- Associated Press - Wednesday, March 30, 2011

HARGEISA, Somalia | A new maximum-security prison opened in northern Somalia on Tuesday, raising hopes that it can help relieve the burden on other nations plagued by pirates but reluctant to incarcerate them.

Most suspected pirates captured by international warships are released because other nations do not want to jail them, and most Somali prisons and courts are not up to international standards.

Naval officers nicknamed the problem “catch-and-release” and say it is one reason pirates continue to threaten one of the world’s busiest shipping lanes.

There have been notable exceptions to the lack of prosecution. A U.S. court this month sentenced five men convicted of piracy to life in prison. Another American court is trying 13 Somalis and a man from Yemen over a February hijacking of a yacht that left four Americans dead.

As piracy has flourished and turned increasingly violent, an unprecedented 17 countries are prosecuting pirates. Still, Somali jails have borne most of the burden. Officials in Somalia’s semi-autonomous region of Puntland have had to release low-level criminals to make room for pirates in the overcrowded jail in the port city of Bosasso.

The United Nations, which paid for the $1.5 million refurbishment of Hargeisa prison, says the facility is equipped to receive international transfers of prisoners. Compared to the overcrowded, rusty lockups elsewhere around Somalia, the cream corridors and 10-man dormitories of the redesigned prison seem spacious, sanitary and relatively comfortable.

Inmates say they get three meals a day and receive medical attention and visits from family members.

Somaliland, a breakaway republic in northern Somalia, has already said it will accept any convicted Somalilanders, and officials hope that other nations may eventually transfer convicted pirates from other regions in Somalia.

“It’s entirely a matter for Somaliland, but we’d be delighted if they said, ‘Yes,’ ” said Alan Cole of the U.N.’s Office on Drugs and Crime.

He said the United Nations plans to build two 500-bed prisons in Somalia over the next few years to help house more convicted pirates. One will be in Garowe, capital of Puntland. The other location has yet to be decided.

There are currently about 70 convicted pirates in custody in Somaliland, most of whom were captured by the local coast guard and are now housed in the new prison. But government officials say security worries mean they are reluctant to take Somalis from other regions, especially from the region’s arch rival Puntland.

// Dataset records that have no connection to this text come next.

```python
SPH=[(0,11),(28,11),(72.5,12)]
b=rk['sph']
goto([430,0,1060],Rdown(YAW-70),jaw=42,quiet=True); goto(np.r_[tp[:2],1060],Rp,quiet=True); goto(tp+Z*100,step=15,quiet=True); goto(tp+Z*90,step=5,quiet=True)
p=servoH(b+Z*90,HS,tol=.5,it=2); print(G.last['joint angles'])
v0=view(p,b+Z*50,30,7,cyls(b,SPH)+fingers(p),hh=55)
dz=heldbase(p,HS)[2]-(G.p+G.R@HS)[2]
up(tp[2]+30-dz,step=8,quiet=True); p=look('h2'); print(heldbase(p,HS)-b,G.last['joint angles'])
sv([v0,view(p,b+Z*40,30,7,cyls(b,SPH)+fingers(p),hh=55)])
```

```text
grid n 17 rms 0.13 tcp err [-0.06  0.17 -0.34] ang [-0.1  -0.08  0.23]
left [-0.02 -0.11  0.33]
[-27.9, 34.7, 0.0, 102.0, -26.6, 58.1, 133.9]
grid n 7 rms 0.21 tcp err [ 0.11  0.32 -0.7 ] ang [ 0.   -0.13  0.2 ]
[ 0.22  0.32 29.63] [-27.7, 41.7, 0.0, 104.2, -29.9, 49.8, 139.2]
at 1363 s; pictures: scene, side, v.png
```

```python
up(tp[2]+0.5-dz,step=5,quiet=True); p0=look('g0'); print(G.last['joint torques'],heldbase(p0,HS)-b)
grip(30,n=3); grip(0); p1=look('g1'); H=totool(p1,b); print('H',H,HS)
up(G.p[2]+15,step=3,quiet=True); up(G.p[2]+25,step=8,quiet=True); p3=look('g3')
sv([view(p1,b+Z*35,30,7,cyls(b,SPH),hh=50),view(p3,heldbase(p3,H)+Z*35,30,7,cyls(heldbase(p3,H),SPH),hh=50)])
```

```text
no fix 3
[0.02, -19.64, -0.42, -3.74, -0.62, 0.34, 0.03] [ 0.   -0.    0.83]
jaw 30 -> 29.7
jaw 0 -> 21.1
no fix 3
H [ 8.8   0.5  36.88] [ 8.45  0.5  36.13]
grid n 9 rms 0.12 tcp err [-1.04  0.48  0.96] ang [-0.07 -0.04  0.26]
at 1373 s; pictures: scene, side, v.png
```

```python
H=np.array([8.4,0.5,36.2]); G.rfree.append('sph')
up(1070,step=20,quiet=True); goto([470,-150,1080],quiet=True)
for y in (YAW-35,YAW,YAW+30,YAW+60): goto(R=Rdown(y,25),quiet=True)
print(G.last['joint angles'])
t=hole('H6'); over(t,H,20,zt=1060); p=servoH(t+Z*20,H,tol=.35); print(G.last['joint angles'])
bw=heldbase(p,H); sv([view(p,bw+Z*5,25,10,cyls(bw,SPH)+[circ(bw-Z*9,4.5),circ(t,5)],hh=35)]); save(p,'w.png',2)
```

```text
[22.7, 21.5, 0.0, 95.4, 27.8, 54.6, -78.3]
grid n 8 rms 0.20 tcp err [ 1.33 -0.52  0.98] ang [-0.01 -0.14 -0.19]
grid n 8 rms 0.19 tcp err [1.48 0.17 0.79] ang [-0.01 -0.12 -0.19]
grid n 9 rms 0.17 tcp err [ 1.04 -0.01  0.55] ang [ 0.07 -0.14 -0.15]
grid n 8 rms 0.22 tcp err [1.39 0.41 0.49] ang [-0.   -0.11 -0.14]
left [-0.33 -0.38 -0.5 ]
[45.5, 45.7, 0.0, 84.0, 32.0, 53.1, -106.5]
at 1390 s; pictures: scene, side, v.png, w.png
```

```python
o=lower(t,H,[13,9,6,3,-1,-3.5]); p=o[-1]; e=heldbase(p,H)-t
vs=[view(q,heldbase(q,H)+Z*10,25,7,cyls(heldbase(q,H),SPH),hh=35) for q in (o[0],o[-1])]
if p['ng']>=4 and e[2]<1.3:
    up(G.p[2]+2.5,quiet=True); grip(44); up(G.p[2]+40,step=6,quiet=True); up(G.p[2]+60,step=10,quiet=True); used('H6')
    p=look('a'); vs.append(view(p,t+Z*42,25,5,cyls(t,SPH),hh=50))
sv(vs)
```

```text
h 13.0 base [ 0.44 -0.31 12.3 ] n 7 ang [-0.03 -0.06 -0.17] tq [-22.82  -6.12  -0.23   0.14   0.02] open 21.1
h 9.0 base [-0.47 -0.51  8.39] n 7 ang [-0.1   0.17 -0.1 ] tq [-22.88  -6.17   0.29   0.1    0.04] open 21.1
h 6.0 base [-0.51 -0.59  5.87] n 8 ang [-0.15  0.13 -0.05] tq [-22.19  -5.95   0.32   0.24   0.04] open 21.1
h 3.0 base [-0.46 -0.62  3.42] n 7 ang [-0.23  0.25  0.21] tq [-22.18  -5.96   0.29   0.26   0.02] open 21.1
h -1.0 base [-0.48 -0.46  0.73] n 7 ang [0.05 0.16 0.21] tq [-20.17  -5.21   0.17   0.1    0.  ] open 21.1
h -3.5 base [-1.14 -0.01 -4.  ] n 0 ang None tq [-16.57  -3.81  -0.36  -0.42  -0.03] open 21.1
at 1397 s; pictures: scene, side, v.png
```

“Some pirates have already attacked our private transport cars,” said Somaliland Minister of Justice Ismail Mumu Aar, describing attacks on Somaliland vehicles that began in October.

“Our people have been threatened … [The pirates] said, ‘Bring our people back or your people will stay with us.’ “

Mr. Cole said that problem could be solved if Somaliland agreed to only accept volunteers for transfer. Many pirates wanted to come back to Somalia to be closer to their families, he said.

Seventeen countries currently hold around 950 pirates, about two-thirds of whom have been convicted.